Lebih jauh, BPK menemukan 61 anggota dari 14 kelompok tani bukan pemilik lahan, melainkan berstatus sebagai penggarap. Padahal Petunjuk Teknis Bantuan Pemerintah Bidang Perkebunan Tahun 2023 mensyaratkan proposal kelompok tani antara lain dilengkapi bukti kepemilikan lahan dari pemerintah desa/kelurahan. Maka pertanyaan berikutnya juga terang: dokumen apa yang digunakan tim verifikator untuk menyatakan 61 anggota tersebut memenuhi persyaratan? Apakah terdapat dokumen penguasaan atau pengelolaan lahan lain yang menjadi dasar, atau memang terjadi kelemahan dalam proses verifikasi?
Kemudian masuk ke soal harga. BPK menemukan tiga pengadaan pupuk dengan harga satuan Rp148.000, sementara SSH yang menjadi pembanding tercatat Rp95.800. Selisih Rp52.200 per satuan tersebut menghasilkan kelebihan pembayaran Rp12,152 miliar: sekitar Rp8,623 miliar pada pengadaan di Gowa, Rp3,317 miliar di Bone, dan Rp211,410 juta di Bulukumba.
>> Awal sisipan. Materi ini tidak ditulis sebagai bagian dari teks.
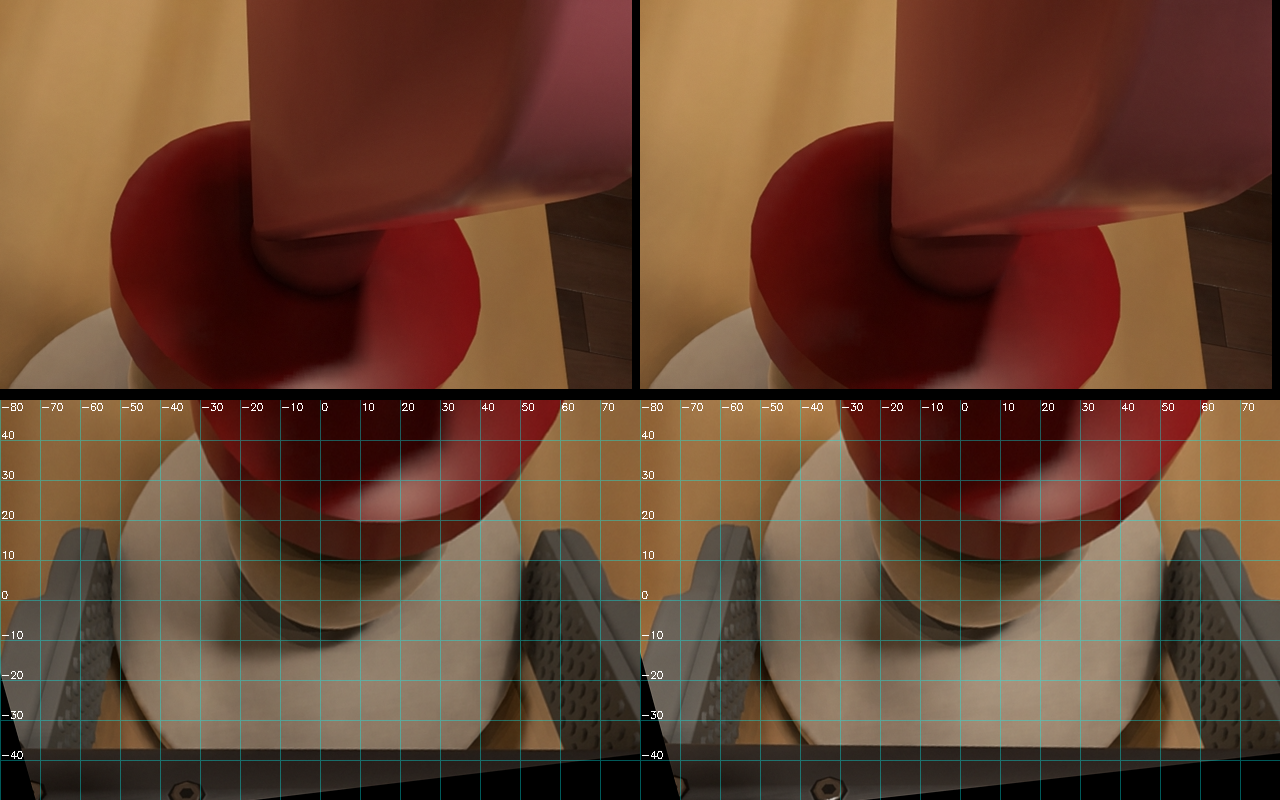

PPK menjelaskan penyusunan HPS dan kesepakatan harga mengacu pada harga yang tercantum dalam SIPD, sementara inputer SIPD menyatakan penginputan harga dilakukan berdasarkan keputusan gubernur tentang SSH.
Masalah berikutnya adalah mutu barang. Dari pemeriksaan uji petik terhadap 16 paket pengadaan pupuk senilai Rp91,884 miliar, BPK menemukan empat paket senilai Rp15,653 miliar yang hasil uji laboratoriumnya tidak sesuai dengan persyaratan teknis. Salah satunya pupuk organik padat senilai Rp9,6 miliar, yang hasil uji C-organiknya 14,07 persen, sementara standar minimumnya 15 persen; dua parameter, E. coli dan Salmonella, juga tidak diuji. Yang menjadi pertanyaan: mengapa pekerjaan dapat dinyatakan 100 persen selesai dan dibayarkan sebelum seluruh kesesuaian mutu barang benar-benar dipastikan? Padahal petunjuk teknis Dinas TPHBUN mengatur pengujian mutu sebelum pupuk didistribusikan.